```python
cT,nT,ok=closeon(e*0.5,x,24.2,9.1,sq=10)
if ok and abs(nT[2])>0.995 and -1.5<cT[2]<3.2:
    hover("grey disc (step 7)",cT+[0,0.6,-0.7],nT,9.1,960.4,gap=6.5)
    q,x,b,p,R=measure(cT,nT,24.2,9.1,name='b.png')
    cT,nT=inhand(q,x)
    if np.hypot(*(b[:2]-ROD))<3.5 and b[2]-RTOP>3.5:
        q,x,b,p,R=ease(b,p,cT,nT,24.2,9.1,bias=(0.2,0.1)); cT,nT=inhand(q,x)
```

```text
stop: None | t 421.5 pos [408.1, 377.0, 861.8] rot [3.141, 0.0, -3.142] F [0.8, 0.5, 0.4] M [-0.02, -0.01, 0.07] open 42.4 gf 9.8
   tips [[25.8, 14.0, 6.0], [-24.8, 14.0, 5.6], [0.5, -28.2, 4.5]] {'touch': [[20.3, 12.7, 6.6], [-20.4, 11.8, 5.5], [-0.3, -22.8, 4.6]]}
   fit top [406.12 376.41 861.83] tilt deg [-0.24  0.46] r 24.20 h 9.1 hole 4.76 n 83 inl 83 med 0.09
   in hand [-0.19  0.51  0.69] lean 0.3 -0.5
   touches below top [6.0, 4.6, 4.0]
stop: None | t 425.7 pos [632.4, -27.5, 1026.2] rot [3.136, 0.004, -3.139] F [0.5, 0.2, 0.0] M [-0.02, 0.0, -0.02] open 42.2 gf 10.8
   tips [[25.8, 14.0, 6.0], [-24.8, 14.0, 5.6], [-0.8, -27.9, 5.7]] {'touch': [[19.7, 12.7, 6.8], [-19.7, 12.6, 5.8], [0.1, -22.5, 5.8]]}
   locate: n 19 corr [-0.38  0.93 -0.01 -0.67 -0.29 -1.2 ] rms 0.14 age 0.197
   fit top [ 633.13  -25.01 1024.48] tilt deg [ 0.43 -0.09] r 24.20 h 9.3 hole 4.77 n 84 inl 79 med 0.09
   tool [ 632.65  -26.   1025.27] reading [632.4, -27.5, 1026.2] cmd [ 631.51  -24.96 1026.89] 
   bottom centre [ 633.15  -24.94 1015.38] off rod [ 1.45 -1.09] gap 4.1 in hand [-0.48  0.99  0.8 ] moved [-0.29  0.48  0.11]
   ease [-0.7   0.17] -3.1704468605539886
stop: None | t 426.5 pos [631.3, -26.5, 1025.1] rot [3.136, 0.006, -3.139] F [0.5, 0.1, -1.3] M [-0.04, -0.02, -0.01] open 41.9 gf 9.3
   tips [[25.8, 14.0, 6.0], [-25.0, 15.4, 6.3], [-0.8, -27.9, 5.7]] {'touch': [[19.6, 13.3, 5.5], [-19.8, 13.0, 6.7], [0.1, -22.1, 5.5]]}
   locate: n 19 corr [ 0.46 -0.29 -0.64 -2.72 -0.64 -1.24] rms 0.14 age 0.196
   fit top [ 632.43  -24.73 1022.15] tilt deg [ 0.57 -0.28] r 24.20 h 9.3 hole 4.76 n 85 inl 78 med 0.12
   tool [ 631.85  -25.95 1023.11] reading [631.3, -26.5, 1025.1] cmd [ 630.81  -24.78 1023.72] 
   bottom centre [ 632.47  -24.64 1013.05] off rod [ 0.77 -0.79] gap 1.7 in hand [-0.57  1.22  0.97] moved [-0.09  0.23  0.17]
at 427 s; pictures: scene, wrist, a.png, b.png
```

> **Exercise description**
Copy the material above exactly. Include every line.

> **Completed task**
```python
cT,nT,ok=closeon(e*0.5,x,24.2,9.1,sq=10)
if ok and abs(nT[2])>0.995 and -1.5<cT[2]<3.2:
    hover("grey disc (step 7)",cT+[0,0.6,-0.7],nT,9.1,960.4,gap=6.5)
    q,x,b,p,R=measure(cT,nT,24.2,9.1,name='b.png')
    cT,nT=inhand(q,x)
    if np.hypot(*(b[:2]-ROD))<3.5 and b[2]-RTOP>3.5:
        q,x,b,p,R=ease(b,p,cT,nT,24.2,9.1,bias=(0.2,0.1)); cT,nT=inhand(q,x)
```

```text
stop: None | t 421.5 pos [408.1, 377.0, 861.8] rot [3.141, 0.0, -3.142] F [0.8, 0.5, 0.4] M [-0.02, -0.01, 0.07] open 42.4 gf 9.8
   tips [[25.8, 14.0, 6.0], [-24.8, 14.0, 5.6], [0.5, -28.2, 4.5]] {'touch': [[20.3, 12.7, 6.6], [-20.4, 11.8, 5.5], [-0.3, -22.8, 4.6]]}
   fit top [406.12 376.41 861.83] tilt deg [-0.24  0.46] r 24.20 h 9.1 hole 4.76 n 83 inl 83 med 0.09
   in hand [-0.19  0.51  0.69] lean 0.3 -0.5
   touches below top [6.0, 4.6, 4.0]
stop: None | t 425.7 pos [632.4, -27.5, 1026.2] rot [3.136, 0.004, -3.139] F [0.5, 0.2, 0.0] M [-0.02, 0.0, -0.02] open 42.2 gf 10.8
   tips [[25.8, 14.0, 6.0], [-24.8, 14.0, 5.6], [-0.8, -27.9, 5.7]] {'touch': [[19.7, 12.7, 6.8], [-19.7, 12.6, 5.8], [0.1, -22.5, 5.8]]}
   locate: n 19 corr [-0.38  0.93 -0.01 -0.67 -0.29 -1.2 ] rms 0.14 age 0.197
   fit top [ 633.13  -25.01 1024.48] tilt deg [ 0.43 -0.09] r 24.20 h 9.3 hole 4.77 n 84 inl 79 med 0.09
   tool [ 632.65  -26.   1025.27] reading [632.4, -27.5, 1026.2] cmd [ 631.51  -24.96 1026.89] 
   bottom centre [ 633.15  -24.94 1015.38] off rod [ 1.45 -1.09] gap 4.1 in hand [-0.48  0.99  0.8 ] moved [-0.29  0.48  0.11]
   ease [-0.7   0.17] -3.1704468605539886
stop: None | t 426.5 pos [631.3, -26.5, 1025.1] rot [3.136, 0.006, -3.139] F [0.5, 0.1, -1.3] M [-0.04, -0.02, -0.01] open 41.9 gf 9.3
   tips [[25.8, 14.0, 6.0], [-25.0, 15.4, 6.3], [-0.8, -27.9, 5.7]] {'touch': [[19.6, 13.3, 5.5], [-19.8, 13.0, 6.7], [0.1, -22.1, 5.5]]}
   locate: n 19 corr [ 0.46 -0.29 -0.64 -2.72 -0.64 -1.24] rms 0.14 age 0.196
   fit top [ 632.43  -24.73 1022.15] tilt deg [ 0.57 -0.28] r 24.20 h 9.3 hole 4.76 n 85 inl 78 med 0.12
   tool [ 631.85  -25.95 1023.11] reading [631.3, -26.5, 1025.1] cmd [ 630.81  -24.78 1023.72] 
   bottom centre [ 632.47  -24.64 1013.05] off rod [ 0.77 -0.79] gap 1.7 in hand [-0.57  1.22  0.97] moved [-0.09  0.23  0.17]
at 427 s; pictures: scene, wrist, a.png, b.png
```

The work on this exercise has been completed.